Het eerste hek strekte zich 1,138 mijl verticaal over de hele westkant van het continent uit, beginnend bij een punt nabij Kaap Keraudren in het noorden en eindigend in Starvation Harbour in het zuiden. Het wordt beschouwd als het langste doorlopende hek ter wereld. Het tweede hek werd ruwweg parallel aan het eerste gebouwd, 55-100 mijl verder naar het westen, vertakkend van het origineel naar de zuidelijke kust, die zich 724 mijl uitstrekte. Het laatste hek strekt zich 160 mijl horizontaal uit van de tweede tot de westkust van het land.

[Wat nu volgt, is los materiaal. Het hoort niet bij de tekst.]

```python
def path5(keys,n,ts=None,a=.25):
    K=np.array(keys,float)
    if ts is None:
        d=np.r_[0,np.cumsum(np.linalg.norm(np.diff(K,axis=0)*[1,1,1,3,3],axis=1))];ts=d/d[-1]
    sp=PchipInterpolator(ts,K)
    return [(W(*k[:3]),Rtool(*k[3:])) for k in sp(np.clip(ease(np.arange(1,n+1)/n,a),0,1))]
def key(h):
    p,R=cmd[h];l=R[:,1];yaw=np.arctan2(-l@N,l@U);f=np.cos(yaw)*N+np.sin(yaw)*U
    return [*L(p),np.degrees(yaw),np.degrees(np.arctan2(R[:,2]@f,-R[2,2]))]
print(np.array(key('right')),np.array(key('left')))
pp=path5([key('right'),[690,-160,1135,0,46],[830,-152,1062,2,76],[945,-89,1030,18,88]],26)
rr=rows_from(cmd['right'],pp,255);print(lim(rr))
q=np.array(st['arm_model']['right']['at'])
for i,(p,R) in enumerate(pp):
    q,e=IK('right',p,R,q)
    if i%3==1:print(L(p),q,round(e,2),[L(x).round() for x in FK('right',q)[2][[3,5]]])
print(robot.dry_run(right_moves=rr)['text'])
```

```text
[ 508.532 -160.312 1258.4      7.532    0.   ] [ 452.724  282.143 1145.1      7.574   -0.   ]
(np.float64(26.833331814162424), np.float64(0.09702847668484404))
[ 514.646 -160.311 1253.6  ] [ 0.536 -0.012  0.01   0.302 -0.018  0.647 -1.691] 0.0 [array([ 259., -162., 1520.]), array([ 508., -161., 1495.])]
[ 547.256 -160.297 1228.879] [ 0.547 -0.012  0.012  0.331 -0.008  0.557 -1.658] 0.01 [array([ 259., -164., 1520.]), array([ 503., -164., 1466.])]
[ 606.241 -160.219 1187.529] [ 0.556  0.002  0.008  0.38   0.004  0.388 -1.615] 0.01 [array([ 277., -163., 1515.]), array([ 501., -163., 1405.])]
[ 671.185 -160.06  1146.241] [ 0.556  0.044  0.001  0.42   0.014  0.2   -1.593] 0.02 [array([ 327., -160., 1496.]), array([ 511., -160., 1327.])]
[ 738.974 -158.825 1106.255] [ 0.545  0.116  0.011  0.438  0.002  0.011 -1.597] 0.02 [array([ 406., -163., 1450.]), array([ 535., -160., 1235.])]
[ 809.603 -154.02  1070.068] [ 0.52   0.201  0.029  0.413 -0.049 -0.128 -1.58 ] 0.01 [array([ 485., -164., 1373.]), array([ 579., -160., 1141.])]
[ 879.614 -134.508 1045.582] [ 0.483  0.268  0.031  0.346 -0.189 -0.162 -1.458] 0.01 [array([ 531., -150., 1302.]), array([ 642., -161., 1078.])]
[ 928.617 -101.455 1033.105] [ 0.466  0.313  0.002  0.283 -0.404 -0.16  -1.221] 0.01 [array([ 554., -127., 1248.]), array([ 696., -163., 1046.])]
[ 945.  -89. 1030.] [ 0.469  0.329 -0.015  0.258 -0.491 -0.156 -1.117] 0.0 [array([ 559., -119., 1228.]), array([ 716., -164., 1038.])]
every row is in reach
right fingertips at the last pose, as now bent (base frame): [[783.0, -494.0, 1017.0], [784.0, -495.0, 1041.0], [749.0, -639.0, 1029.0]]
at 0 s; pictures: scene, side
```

Ondanks de enorme omvang van het project werd het hekwerk als mislukt beschouwd, omdat veel konijnen tijdens de bouwperiode naar de beschermde kant zijn overgestoken. Bovendien hebben velen zich ook een weg door het hek gegraven.
De Australische regering experimenteerde ook met biologische methoden om de wilde konijnenpopulatie te beheersen. In 1950 werden muggen en vlooien met het myxoma-virus in het wild vrijgelaten. Dit virus, gevonden in Zuid-Amerika, treft alleen konijnen. De release was zeer succesvol, omdat naar schatting 90-99 procent van de konijnenpopulatie in Australië werd weggevaagd.